Advantages of loyalty programs

Machine learning modeling has the advantage of requiring only one basic assumption: that the vast majority of employees and members have no intention of harming the program; members follow the rules and enjoy the program as it was intended. Machine learning algorithms may “learn” common behaviors and identify patterns and links between millions of data points, whether they are transactions, points, values, or activity patterns, using the data they collect. Of course, these can alter over time, and machine learning will adapt to these changes.

What’s also impressive about this methodology (dubbed “unsupervised machine learning” by some AI nerds) is that it doesn’t require any explicit criteria of what is and isn’t typical behavior. It will adjust to the volume of data it gets as input and reports any irregularities as soon as it “decides” they are significant enough to warrant a warning.

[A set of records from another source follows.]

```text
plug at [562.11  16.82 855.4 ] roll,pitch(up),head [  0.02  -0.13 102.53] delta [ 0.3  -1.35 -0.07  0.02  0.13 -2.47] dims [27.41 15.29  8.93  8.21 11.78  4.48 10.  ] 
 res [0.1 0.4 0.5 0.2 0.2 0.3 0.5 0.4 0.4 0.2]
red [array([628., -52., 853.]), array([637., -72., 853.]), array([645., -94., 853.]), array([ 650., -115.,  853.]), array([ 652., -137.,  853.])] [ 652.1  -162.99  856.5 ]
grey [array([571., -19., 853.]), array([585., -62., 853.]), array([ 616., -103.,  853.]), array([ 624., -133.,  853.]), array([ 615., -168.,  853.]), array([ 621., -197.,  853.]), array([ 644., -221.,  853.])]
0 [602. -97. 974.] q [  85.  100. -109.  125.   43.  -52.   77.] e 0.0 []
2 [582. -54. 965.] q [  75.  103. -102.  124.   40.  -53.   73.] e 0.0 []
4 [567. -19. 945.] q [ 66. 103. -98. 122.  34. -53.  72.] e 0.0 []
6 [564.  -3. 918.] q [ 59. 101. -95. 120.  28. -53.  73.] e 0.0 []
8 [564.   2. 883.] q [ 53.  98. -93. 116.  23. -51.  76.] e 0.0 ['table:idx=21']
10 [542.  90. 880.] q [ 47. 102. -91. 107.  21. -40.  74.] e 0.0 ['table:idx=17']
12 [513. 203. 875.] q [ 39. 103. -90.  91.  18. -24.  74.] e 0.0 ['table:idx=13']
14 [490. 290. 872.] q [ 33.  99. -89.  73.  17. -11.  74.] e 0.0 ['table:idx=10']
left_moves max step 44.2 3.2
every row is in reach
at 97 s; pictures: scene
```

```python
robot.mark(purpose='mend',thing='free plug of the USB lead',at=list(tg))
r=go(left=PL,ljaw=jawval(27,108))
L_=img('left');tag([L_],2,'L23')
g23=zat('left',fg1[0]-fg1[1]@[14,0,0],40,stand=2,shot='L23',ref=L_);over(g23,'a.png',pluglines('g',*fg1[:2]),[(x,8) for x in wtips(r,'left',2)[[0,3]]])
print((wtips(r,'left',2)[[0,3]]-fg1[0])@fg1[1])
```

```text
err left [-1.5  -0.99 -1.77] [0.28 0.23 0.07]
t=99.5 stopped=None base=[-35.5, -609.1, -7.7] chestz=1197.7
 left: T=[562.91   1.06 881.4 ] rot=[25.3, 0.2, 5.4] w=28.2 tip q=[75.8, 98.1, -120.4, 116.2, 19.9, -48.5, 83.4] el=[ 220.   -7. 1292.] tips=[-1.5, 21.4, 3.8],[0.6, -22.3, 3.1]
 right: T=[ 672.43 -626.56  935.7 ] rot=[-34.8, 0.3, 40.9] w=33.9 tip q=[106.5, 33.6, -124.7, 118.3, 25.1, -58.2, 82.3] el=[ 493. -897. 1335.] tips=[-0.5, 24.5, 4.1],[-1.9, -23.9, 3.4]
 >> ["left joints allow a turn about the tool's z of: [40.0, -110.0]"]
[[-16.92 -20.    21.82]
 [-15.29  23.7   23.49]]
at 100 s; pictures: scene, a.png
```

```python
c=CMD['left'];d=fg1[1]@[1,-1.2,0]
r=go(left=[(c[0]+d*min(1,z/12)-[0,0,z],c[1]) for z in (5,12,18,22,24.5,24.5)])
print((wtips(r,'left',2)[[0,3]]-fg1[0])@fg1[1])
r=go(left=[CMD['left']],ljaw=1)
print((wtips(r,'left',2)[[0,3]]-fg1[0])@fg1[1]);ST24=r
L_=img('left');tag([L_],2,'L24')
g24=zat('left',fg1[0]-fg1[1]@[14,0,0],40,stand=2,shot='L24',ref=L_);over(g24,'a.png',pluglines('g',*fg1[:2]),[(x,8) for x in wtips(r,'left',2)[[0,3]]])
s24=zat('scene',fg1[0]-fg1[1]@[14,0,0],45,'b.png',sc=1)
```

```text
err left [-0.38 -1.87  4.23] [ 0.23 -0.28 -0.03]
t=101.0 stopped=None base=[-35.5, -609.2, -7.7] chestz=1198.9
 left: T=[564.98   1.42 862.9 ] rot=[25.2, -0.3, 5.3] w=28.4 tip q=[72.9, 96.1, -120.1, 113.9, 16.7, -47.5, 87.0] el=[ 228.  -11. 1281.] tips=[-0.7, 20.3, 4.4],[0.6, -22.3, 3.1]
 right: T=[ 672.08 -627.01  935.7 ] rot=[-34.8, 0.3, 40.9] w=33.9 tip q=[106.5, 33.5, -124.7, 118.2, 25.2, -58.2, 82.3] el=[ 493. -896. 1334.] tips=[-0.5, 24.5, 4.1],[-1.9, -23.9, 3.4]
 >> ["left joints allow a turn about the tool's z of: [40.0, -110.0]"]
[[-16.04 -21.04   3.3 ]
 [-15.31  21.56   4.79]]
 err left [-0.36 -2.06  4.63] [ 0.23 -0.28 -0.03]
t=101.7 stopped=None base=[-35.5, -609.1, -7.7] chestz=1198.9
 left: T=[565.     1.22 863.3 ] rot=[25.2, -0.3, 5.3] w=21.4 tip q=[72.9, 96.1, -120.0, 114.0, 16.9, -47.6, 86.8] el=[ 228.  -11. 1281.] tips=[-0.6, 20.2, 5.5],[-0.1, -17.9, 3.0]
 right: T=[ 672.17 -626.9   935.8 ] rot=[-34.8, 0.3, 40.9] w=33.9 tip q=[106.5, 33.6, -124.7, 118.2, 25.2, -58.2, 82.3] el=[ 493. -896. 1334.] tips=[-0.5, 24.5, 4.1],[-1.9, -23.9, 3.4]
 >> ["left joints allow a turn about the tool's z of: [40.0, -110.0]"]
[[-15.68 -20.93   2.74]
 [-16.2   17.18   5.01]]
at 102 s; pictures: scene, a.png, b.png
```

This allows fraudsters to be one step ahead of them by proactively preventing fraudulent behaviors that have not been witnessed in the past.

The missing component

Although machine learning is not a universal answer to all loyalty program concerns and challenges, it can be the huge missing piece of the puzzle in terms of loyalty program set up security. It offers a truly proactive loyalty fraud protection strategy that is ready to tackle the difficulties of the ever-changing landscape of current information systems when combined with standard fraud countermeasures.